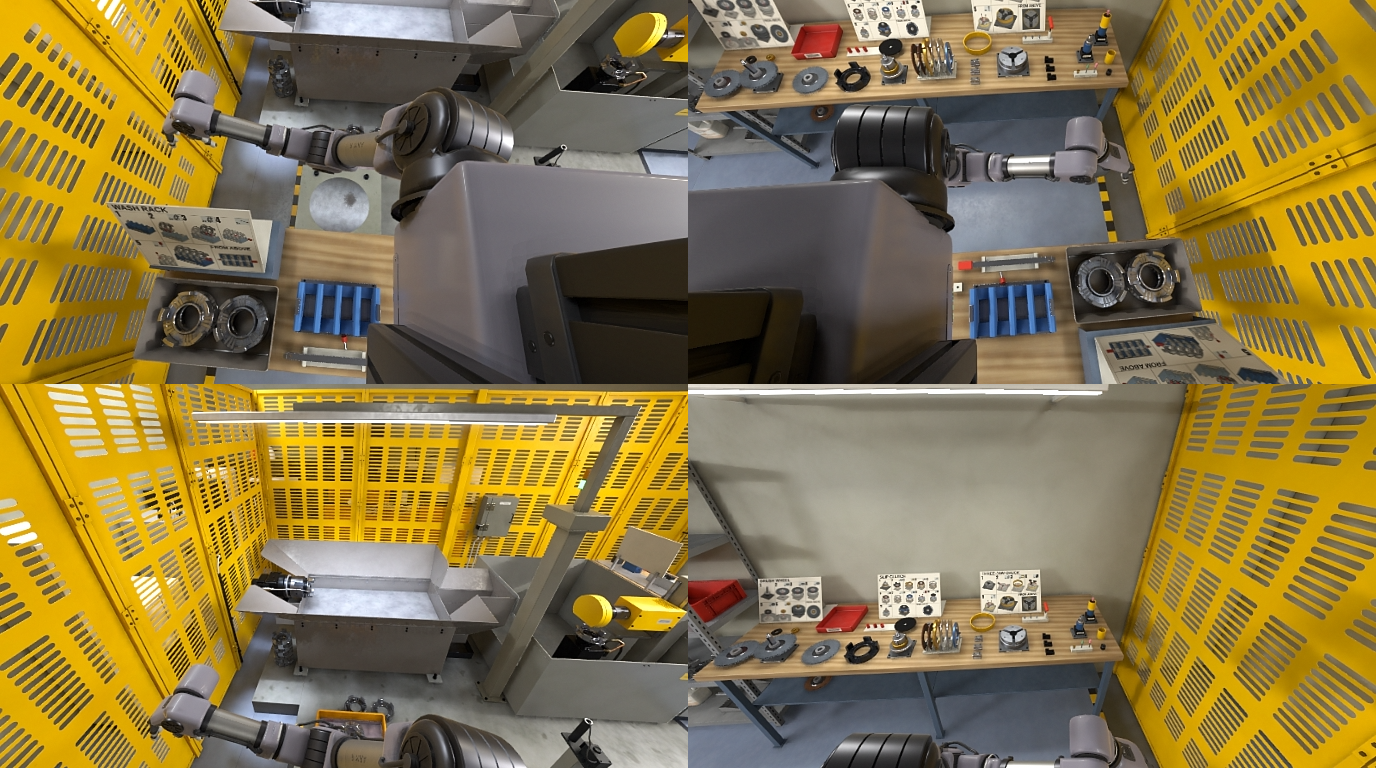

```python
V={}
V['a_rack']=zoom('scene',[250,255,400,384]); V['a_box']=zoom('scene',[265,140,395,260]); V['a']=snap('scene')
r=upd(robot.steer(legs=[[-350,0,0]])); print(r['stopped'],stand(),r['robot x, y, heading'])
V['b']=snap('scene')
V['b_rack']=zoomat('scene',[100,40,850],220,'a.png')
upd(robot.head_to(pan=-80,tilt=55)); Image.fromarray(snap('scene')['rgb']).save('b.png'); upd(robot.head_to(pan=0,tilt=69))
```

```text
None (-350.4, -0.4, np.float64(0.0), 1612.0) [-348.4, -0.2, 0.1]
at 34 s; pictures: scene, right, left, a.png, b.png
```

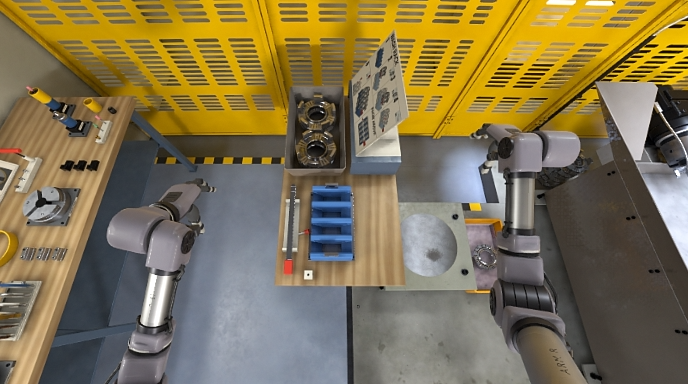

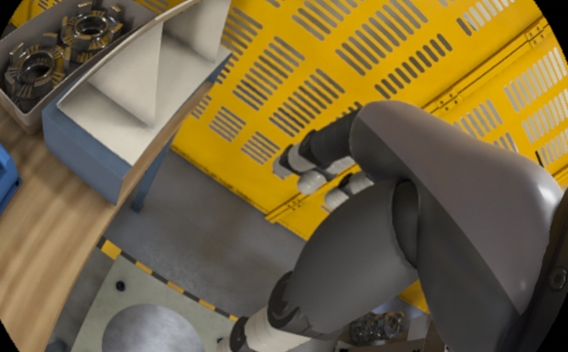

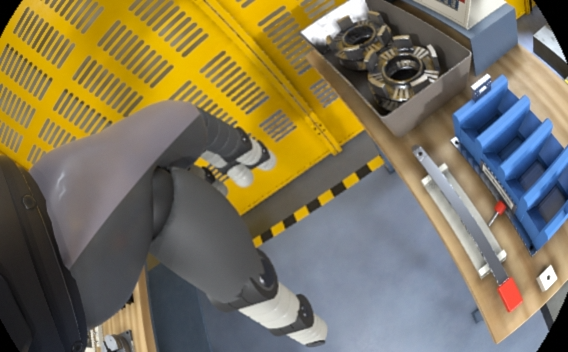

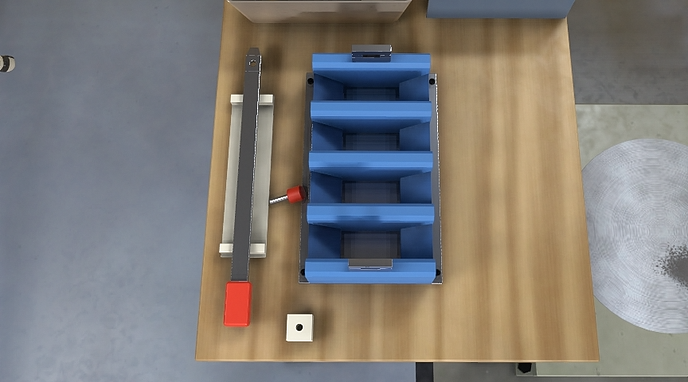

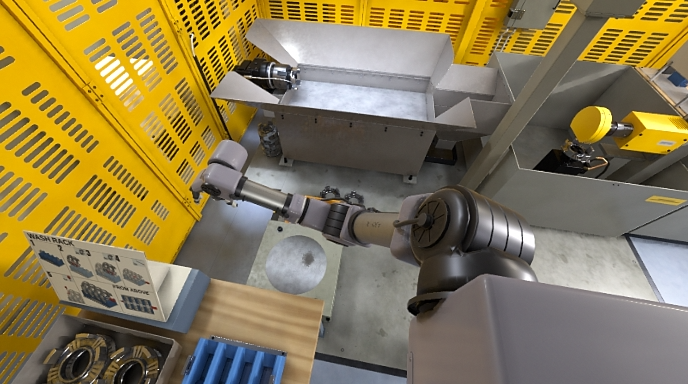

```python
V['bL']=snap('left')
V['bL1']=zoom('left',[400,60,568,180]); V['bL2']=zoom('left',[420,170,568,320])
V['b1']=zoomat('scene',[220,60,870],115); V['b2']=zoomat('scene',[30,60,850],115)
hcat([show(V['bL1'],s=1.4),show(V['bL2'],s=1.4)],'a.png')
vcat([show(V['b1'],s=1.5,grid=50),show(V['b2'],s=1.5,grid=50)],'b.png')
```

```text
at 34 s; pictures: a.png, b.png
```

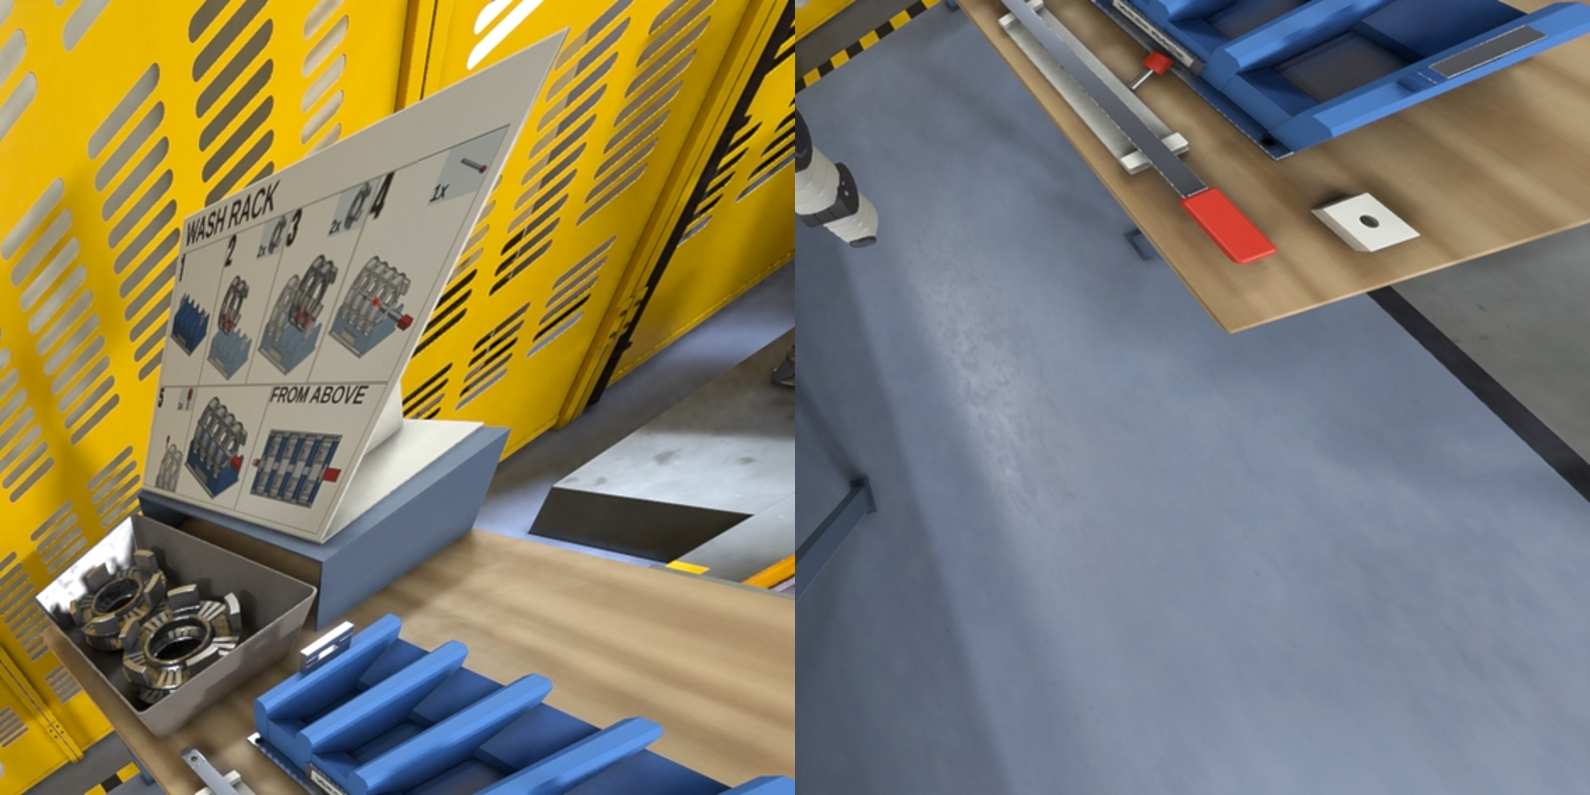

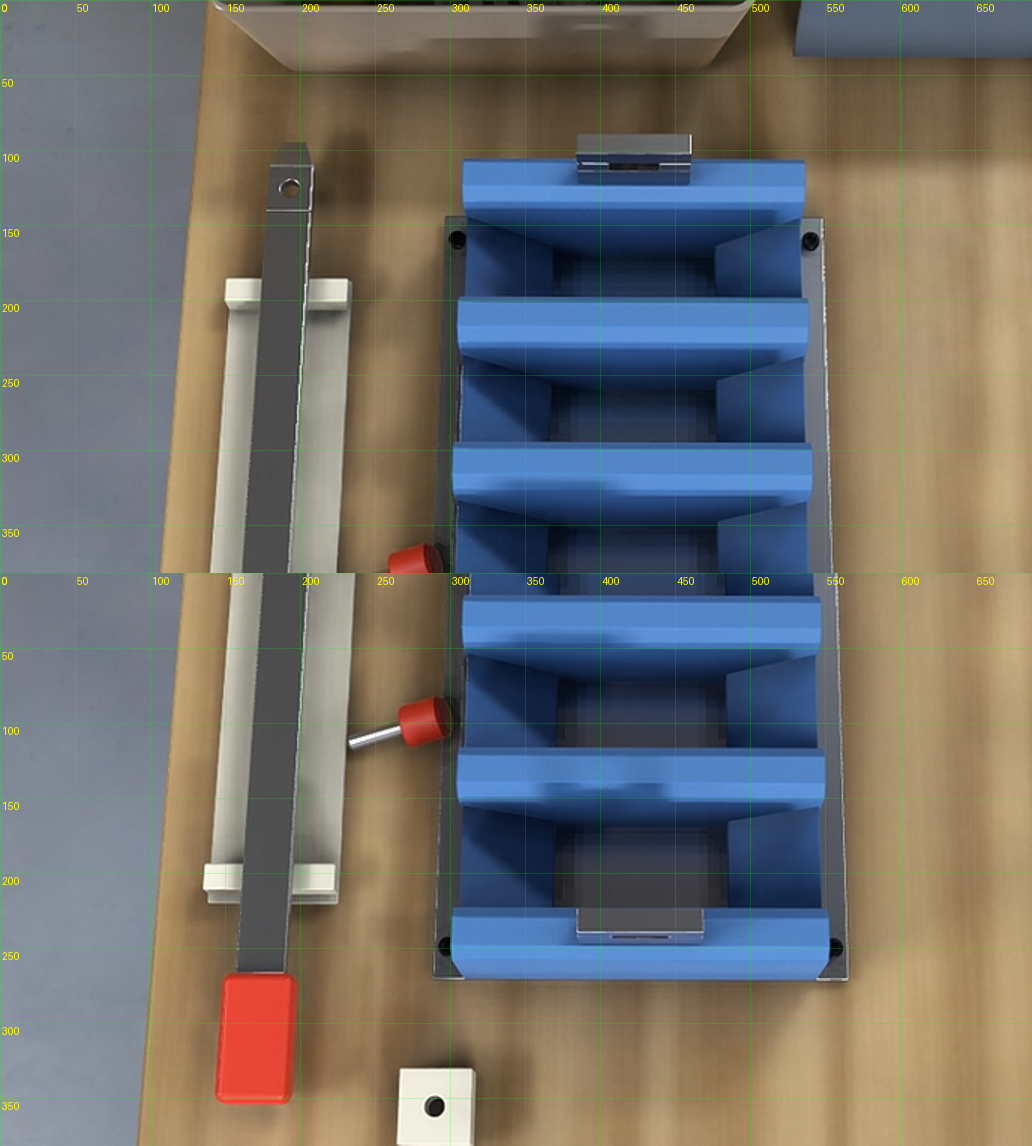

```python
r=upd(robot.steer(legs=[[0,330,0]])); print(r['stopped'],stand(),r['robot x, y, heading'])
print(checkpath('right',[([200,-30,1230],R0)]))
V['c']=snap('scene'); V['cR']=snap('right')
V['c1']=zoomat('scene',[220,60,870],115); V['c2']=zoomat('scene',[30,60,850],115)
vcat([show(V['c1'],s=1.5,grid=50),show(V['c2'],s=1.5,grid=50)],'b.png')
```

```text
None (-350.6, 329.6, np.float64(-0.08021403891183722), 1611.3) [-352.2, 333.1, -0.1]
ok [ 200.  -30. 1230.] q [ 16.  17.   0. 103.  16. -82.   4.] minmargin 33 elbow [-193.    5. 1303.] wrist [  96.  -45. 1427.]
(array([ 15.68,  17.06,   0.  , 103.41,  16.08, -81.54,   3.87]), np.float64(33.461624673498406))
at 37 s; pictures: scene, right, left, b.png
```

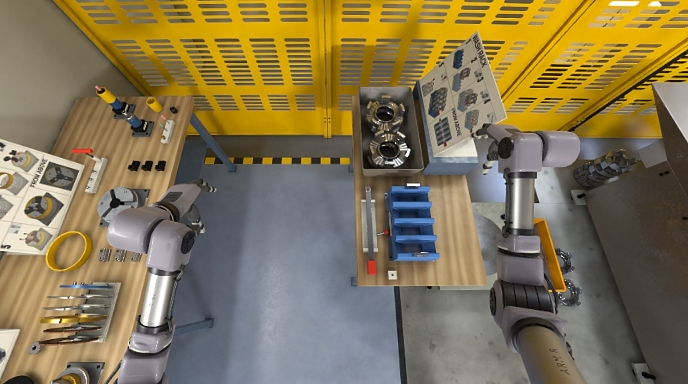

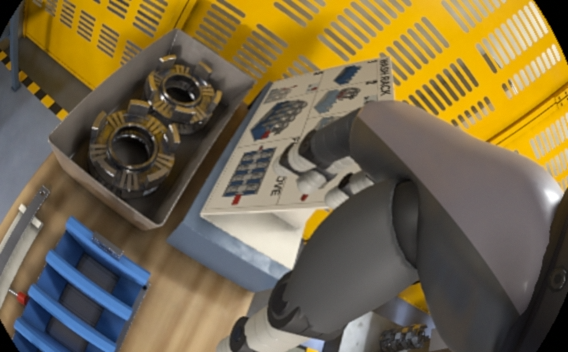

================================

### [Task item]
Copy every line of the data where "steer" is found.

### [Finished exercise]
r=upd(robot.steer(legs=[[-350,0,0]])); print(r['stopped'],stand(),r['robot x, y, heading'])
r=upd(robot.steer(legs=[[0,330,0]])); print(r['stopped'],stand(),r['robot x, y, heading'])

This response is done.